Capone’s education had stopped when he was expelled in the seventh grade. (A teacher hit him, so he slugged her back, according to Laurence Bergreen’s 1994 biography, Capone: The Man and the Era.) But prison gave him an opportunity to catch up on his reading.
Biographer Eig reports that Capone’s selections from the prison library suggest a man with an interest in self-improvement, including books on the proper use of English, music appreciation and flower gardening. He also subscribed to 87 newspapers and magazines, by Bergreen’s count.

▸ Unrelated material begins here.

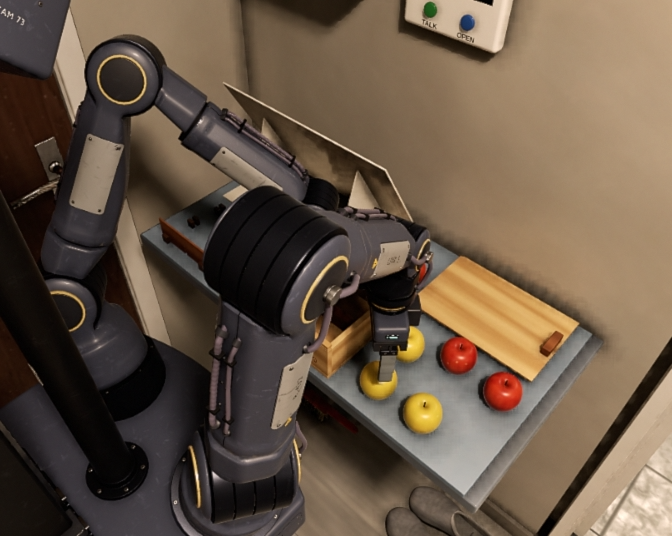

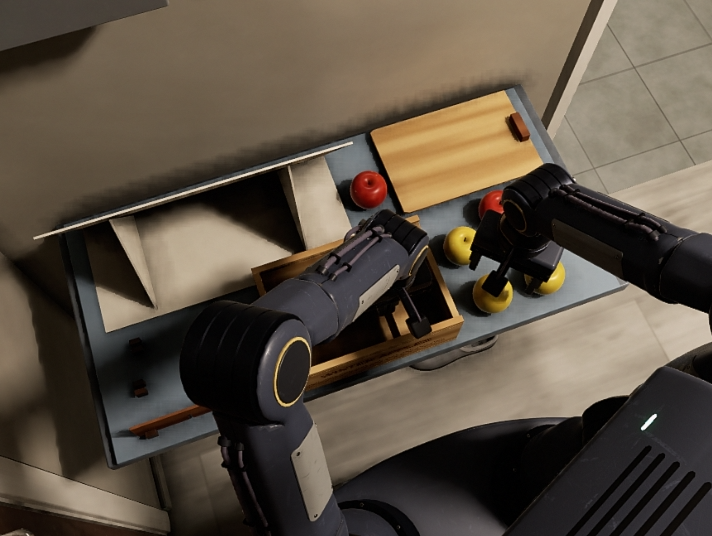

One book in particular on Capone’s reading list stands out: Life Begins at Forty, a 1932 bestseller by Walter B. Pitkin. A popular inspirational speaker, Pitkin promised that, “Every day brings forth some new thing that adds to the joy of life after forty. Work becomes easy and brief. Play grows richer and longer. Leisure lengthens. Life’s afternoon is brighter, warmer, fuller of song...” For Capone, then 36 and serving an 11-year sentence, the book may have given him something to look forward to.
Al Capone, Music Man
Not long after his arrival at Alcatraz, Capone got the idea of starting a musical band with other inmates. He lobbied for a year before the warden relented and allowed Capone to form an ensemble, which was permitted to practice no more than 20 minutes a day.
Capone chose the banjo, Bergreen writes: “He had not previously played this or any other instrument, nor is there any evidence that he was able to read music prior to jail, but he patiently familiarized himself with the rudiments of music theory and was eventually able to decipher musical notation and to pick out a few simple tunes, softly singing along.”
Playing drums in the Alcatraz band was another prominent gangster, George “Machine Gun” Kelly, a bank robber and kidnapper better known for his virtuosity with a submachine gun.
Before long, Capone traded his banjo for a different instrument. Some biographers say it was a mandolin, but Eig notes that Capone himself referred to it as a mandola, a similar but larger stringed instrument. The added heft would have come in handy in a 1936 incident when a fellow inmate attacked Capone, then swabbing the floor near the showers, with one blade from a pair of scissors. Before a guard intervened, Eig writes, “Somehow Capone got hold of his mandola, picked it up, and swung it like a club at his attacker.”
Capone soon grew confident in his musical skills, boasting in a letter to his son that he knew about 500 songs, particularly show tunes. “Junior, there isn’t a song written that I can’t play,” he claimed. Capone also wrote at least one song himself, “Madonna Mia,” a sentimental tribute to his long-suffering wife.